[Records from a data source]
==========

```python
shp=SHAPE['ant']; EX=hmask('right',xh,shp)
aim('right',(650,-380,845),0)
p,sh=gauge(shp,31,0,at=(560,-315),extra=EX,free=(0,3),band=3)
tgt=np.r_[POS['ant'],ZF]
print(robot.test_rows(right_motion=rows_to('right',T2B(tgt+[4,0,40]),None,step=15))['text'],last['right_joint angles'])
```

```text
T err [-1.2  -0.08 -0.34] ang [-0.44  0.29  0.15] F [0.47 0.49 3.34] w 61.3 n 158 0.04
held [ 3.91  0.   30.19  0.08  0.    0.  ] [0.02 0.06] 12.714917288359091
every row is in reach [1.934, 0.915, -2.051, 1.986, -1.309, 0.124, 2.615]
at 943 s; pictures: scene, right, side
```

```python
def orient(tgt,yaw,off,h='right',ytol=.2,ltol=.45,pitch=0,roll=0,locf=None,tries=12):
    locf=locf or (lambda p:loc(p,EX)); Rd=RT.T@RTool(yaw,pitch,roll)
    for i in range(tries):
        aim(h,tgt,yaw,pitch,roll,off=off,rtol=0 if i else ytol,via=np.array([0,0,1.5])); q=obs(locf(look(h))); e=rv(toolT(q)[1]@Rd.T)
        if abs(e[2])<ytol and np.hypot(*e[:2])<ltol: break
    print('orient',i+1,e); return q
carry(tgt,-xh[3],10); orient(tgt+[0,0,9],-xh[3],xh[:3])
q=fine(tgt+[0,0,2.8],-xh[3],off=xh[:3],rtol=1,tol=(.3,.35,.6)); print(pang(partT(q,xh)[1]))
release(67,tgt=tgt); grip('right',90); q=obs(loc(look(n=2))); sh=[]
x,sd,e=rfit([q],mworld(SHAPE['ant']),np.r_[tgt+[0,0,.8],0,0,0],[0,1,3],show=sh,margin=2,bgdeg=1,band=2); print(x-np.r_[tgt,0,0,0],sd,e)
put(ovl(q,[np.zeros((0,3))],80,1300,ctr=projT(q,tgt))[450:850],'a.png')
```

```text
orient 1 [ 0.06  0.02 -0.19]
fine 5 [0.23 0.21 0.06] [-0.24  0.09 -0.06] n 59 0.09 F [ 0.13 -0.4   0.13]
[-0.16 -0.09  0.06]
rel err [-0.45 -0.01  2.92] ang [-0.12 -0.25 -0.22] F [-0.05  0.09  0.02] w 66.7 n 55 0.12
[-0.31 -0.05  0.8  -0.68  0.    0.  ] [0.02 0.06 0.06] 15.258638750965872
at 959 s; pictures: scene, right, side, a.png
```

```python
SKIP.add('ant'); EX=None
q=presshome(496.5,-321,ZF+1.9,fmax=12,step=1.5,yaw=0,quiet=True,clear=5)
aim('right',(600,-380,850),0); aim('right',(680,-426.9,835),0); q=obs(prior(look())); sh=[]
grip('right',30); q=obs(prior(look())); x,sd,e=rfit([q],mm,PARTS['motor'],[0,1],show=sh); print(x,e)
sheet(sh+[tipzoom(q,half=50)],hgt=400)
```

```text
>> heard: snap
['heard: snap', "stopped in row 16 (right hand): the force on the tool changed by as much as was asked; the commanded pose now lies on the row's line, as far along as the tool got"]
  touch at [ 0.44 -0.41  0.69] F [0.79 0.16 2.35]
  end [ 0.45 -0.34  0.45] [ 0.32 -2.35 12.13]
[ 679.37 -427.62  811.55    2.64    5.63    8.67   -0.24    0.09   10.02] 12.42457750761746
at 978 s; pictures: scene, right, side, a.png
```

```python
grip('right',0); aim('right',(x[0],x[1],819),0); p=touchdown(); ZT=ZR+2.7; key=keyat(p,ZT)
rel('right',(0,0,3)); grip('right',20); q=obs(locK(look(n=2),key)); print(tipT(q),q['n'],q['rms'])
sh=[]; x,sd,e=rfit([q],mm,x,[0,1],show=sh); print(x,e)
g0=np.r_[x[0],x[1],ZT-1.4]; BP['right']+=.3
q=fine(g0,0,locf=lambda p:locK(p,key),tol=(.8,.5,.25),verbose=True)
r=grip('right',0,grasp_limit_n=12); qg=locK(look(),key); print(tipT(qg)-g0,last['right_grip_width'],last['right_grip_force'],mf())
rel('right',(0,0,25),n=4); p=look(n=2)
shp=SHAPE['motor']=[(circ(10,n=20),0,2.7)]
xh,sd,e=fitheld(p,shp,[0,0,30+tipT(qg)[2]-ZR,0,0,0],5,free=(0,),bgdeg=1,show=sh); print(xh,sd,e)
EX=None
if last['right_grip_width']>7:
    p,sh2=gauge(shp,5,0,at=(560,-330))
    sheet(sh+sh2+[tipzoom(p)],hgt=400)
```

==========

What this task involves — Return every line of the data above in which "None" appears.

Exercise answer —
print(robot.test_rows(right_motion=rows_to('right',T2B(tgt+[4,0,40]),None,step=15))['text'],last['right_joint angles'])
def orient(tgt,yaw,off,h='right',ytol=.2,ltol=.45,pitch=0,roll=0,locf=None,tries=12):
SKIP.add('ant'); EX=None
EX=None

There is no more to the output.